On the other hand, antibody based therapies are amazing revolutionary drugs in oncology. Chief among them is Keytruda which has improved the lives of so many patients and has $2billion in sales every month and rising. Most recently, sticking chemotherapy drugs or radioisotopes on the end of antibodies (or smaller antibody like proteins) has shown great results as a delivery vehicle. Are these ‘nanoparticles’? No, just actual drugs that work.

2 comments

Oncology is about treating tumors (aka cancer). Cystic fibrosis is a genetic disorder with a well-known mechanism, a defective channel in the cell membrane.

It's already well established that improving the function of the CFTR or increasing the number of them is effective in mitigating the seriousness of the condition.

> that making new nanoparticles

I hate all the buzzwords around "nanoparticles", but here we're talking about "nanoparticle" encapsulated mRNA-- like is used in the mRNA-based COVID vaccines.

Here, the formulation is intended for inhalation instead of injection.

And it's carrying CRISPR machinery to do gene-editing.

The conspiracy theorists are going to love this one, I think.
The point still stands, there are thousands of papers demonstrating preclinical utility of nanoparticles for many applications, and extremely few actual medicines.
> there are thousands of papers demonstrating preclinical utility of nanoparticles for many applications, and extremely few actual medicines.

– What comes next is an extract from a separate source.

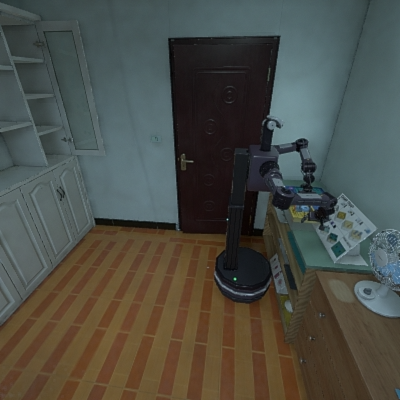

For nanoparticle delivered mRNA, things are relatively early and relatively little is to market. But I don't think we can reasonably dismiss it as being niche or not too useful, given that we just dosed hundreds of millions of people for the biggest emergent public health issue in recent memory.

Adult cystic fibrosis patients account for like a third of all lung transplants in the US and children with CF account for like half of all pediatric lung transplants. Lung transplants cost like a million dollars, can lead to a gruesome death if rejection sets in and require lifelong drugs.

The latest, greatest drugs for CF are extremely expensive (around $250k annually last I checked), don't work for everyone and must be taken forever as well.

Standard treatments for CF are extremely expensive and the condition is extremely debilitating.

It's a good candidate for new gene editing therapies in part because there is a simple, identified issue: a defective cell channel. Some genetic disorders are more complicated than that.